Sin embargo, como buen “versificador irrelevante”, intentaré resumir un episodio que el mundo cultural cubano de los años 80 convirtió en su entretenimiento preferido. El semiótico y políglota Desiderio Navarro, amo y señor de la revista “Criterios” fue burlado por el co-novelista Guillermo Rodríguez Rivera. Este último, pretendía ganar muchos más méritos ante Roberto Fernández Retamar y Ambrosio Fornet. En un artículo lleno de ironía y mala leche, el citado polemista tildó a Navarro de ignorante, lo llenó de epítetos burlescos, y al final, le enrrostró (en otras palabras) que mientras más idiomas conocía, menos facultad analítica demostraba. Aquella publicación fue respondida por el semiótico quien, por cierto, siempre mantuvo un sentido del humor mucho más fino que el citado benefactor de Roberto y Fornet. Navarro refirió que Rivera, en vez de dedicar su tiempo a la lectura y a la investigación, se la pasaba cultivando su afición por la música populachera, “cantando guarachas”, fumando tabacos, bebiendo a diestra y siniestra, y escapándose a pasear por las playas de Cuba con los invitados de la Casa de las Américas. Nadie hasta esa fecha se había atrevido a revelar públicamente aquellas veleidades de Rodríguez Rivera. Con su “ego” insultado, decidió denunciar a Navarro ante un tribunal por Difamación e Injuria.
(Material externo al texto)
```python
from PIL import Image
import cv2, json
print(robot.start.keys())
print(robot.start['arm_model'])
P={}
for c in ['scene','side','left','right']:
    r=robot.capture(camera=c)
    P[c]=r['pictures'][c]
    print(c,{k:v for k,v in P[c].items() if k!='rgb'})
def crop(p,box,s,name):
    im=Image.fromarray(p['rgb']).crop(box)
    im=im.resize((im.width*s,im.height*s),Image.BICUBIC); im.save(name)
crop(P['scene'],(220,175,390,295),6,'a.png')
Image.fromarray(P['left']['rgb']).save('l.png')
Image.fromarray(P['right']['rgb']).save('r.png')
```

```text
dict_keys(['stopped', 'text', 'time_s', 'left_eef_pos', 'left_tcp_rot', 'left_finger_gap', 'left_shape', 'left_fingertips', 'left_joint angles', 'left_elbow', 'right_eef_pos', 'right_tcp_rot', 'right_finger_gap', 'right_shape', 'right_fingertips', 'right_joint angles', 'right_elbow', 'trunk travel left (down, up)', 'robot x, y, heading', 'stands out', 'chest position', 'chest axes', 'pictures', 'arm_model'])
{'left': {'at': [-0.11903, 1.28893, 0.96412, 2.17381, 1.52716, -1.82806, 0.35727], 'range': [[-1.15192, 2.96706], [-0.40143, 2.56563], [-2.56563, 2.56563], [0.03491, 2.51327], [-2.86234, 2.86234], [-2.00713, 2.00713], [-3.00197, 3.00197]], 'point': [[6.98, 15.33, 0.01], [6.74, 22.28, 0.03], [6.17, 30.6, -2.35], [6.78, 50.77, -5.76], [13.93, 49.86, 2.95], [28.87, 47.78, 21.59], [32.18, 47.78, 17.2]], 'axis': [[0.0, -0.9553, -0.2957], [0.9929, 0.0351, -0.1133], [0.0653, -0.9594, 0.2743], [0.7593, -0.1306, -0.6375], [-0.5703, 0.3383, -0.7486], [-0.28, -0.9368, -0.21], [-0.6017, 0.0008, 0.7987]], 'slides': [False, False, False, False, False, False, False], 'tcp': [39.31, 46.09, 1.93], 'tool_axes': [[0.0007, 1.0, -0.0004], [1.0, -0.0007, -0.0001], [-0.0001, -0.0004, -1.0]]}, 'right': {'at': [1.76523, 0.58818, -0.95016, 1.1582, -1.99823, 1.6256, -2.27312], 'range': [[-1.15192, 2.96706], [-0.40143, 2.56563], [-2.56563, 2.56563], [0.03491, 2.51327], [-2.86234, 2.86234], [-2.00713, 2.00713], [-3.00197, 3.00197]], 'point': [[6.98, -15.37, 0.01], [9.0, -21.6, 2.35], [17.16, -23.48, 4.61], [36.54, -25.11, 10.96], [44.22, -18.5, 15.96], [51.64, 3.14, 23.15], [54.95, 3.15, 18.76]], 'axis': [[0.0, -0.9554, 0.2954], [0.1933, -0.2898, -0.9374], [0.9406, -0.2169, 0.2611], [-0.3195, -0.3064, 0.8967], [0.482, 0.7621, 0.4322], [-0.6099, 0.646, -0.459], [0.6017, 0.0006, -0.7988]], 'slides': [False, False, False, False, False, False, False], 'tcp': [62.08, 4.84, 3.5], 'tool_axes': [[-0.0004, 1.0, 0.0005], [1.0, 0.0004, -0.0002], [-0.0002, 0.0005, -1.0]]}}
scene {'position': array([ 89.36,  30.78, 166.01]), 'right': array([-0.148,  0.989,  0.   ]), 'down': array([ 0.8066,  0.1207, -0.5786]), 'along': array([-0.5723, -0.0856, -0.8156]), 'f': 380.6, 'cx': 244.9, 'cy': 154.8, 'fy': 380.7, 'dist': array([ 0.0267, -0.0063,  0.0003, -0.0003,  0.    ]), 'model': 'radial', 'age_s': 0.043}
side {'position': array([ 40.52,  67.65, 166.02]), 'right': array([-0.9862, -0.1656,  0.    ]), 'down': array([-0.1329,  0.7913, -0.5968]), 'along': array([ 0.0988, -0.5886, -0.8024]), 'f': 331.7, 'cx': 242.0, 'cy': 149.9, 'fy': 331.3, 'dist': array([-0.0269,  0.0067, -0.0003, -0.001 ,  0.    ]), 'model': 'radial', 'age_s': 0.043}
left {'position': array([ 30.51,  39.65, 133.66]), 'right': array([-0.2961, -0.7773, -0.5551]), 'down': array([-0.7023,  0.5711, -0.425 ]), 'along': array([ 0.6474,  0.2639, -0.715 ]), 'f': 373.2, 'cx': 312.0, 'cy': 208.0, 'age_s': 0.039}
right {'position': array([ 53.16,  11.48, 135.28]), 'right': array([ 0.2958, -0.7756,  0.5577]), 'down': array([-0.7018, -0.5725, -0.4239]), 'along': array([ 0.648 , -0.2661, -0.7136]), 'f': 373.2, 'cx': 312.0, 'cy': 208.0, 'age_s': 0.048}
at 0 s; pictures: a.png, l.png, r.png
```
Pero Desiderio, humorista al fin, también puso en manos del mismo juez una denuncia similar y ambos fueron citados a una vista pública que fue la comidilla del mundo cultural cubano. El juicio se celebró días después a puertas abiertas, como si se tratara de un concierto de Ricky Martin. El juez recibió con paciencia los alegatos de ambos escritores y no los interrumpió. Sus pequeños ojos no podían ocultar un rojo intenso a través de los cristales bifocales que los cubrían. Una hora después de escuchar ofensas y acusaciones de ambos bandos, se retiró a deliberar. Más bien, fue al baño y a tomar un vaso de agua. Ya tenía en su mente la sentencia. A su regreso, ordenó poner de pie a ambos demandantes, y concluyó. -Yo soy un simple administrador de justicia. Ante mi vienen ladrones, sinvergüenzas, estafadores, gentes de todas las calañas a quienes tengo que imponer sanciones por sus actos delictivos. Ustedes son dos escritores, intelectuales, gentes del saber que en lugar de estar enfrentados entre sí, debieran enseñar a este país a hablar mejor y a redactar con belleza lo que se escribe… y así y todo vienen a mí, en busca de un castigo por un acto simple chismosería barata… ¡Fuera de aquí los dos! Si los vuelvo a ver, les juro que los mando a la cárcel. El hombre se puso de pie, les dio la espalda y se marchó. Aquel juzgado se vino debajo de risotadas y burlas contra ambos demandantes. Lo que sí no se vino abajo fue el sentimiento de venganza de ambos contra ellos mismos y contra todo aquel que el dedo de la política señalara como “sospechoso”.